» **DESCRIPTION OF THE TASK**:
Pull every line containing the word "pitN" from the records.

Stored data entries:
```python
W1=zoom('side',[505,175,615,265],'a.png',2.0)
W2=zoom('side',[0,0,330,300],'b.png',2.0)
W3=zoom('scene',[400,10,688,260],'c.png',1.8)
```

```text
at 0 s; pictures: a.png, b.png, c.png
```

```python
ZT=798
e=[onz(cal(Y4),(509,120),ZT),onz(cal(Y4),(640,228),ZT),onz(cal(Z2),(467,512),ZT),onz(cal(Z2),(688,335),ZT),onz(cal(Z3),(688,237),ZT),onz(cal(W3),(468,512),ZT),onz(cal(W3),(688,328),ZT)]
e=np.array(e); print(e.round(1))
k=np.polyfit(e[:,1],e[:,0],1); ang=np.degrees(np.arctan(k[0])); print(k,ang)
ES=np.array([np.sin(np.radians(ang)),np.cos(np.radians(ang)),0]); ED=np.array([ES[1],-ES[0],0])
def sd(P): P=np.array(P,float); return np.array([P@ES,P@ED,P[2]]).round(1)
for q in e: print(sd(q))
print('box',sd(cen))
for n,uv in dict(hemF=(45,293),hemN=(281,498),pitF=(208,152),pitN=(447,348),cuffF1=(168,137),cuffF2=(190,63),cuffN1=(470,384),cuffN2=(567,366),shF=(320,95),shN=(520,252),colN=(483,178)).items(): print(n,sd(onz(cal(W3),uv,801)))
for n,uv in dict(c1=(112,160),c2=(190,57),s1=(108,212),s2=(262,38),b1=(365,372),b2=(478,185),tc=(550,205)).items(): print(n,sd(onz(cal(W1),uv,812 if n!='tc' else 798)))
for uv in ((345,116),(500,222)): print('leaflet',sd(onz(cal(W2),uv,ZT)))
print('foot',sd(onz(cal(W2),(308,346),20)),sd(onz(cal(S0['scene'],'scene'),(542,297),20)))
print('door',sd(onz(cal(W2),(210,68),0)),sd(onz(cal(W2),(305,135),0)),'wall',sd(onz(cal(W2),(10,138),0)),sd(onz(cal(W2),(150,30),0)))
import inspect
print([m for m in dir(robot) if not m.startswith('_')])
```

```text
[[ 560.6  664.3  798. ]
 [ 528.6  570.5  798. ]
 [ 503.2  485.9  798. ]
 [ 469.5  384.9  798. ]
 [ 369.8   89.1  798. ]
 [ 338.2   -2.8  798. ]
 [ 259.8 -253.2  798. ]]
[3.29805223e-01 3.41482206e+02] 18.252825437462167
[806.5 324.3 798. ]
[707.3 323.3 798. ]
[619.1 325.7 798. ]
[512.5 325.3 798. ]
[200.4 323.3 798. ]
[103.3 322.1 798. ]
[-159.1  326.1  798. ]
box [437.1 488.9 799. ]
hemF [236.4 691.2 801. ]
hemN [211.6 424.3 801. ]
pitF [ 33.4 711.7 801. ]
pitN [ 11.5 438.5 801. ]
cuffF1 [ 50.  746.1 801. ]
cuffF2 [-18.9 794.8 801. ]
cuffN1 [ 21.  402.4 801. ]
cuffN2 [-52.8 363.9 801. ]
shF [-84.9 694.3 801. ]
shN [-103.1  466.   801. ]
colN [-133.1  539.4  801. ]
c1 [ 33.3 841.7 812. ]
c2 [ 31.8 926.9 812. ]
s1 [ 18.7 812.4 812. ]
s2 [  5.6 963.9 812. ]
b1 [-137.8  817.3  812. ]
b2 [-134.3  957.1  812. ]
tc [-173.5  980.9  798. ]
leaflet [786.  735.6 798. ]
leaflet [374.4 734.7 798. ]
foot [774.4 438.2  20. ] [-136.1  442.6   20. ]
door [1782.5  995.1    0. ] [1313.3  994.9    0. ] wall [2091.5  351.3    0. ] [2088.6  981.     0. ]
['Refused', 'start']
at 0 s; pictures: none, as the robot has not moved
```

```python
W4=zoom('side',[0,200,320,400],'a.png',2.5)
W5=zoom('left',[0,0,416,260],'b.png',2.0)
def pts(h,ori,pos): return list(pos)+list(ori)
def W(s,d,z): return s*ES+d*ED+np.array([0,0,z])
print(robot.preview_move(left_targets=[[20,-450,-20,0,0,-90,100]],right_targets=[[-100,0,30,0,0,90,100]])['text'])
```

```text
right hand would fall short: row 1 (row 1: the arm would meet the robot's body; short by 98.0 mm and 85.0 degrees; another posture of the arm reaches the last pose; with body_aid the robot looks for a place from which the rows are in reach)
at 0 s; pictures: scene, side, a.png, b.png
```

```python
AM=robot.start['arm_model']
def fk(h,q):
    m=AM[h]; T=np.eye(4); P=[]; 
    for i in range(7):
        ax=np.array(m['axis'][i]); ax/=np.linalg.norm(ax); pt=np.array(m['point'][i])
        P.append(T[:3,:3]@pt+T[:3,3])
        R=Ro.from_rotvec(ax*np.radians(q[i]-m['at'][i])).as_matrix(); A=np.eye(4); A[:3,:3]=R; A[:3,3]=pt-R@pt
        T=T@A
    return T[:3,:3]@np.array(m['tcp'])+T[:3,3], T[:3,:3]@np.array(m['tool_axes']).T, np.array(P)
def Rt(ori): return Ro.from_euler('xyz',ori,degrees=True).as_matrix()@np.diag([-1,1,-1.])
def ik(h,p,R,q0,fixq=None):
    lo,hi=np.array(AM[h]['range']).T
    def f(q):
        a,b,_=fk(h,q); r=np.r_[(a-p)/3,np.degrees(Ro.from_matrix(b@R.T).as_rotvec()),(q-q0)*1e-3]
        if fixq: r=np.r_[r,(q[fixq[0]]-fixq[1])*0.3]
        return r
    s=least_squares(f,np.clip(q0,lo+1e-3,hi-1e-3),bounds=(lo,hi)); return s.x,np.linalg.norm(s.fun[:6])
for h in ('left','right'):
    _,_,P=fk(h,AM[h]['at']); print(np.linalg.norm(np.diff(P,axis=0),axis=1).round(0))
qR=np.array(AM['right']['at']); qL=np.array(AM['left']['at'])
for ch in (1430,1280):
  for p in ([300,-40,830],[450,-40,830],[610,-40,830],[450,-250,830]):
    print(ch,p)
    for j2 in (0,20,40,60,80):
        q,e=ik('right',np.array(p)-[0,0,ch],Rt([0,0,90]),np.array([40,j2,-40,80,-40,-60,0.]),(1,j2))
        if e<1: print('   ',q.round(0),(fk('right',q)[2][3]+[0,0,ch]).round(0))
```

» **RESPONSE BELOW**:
for n,uv in dict(hemF=(45,293),hemN=(281,498),pitF=(208,152),pitN=(447,348),cuffF1=(168,137),cuffF2=(190,63),cuffN1=(470,384),cuffN2=(567,366),shF=(320,95),shN=(520,252),colN=(483,178)).items(): print(n,sd(onz(cal(W3),uv,801)))
pitN [ 11.5 438.5 801. ]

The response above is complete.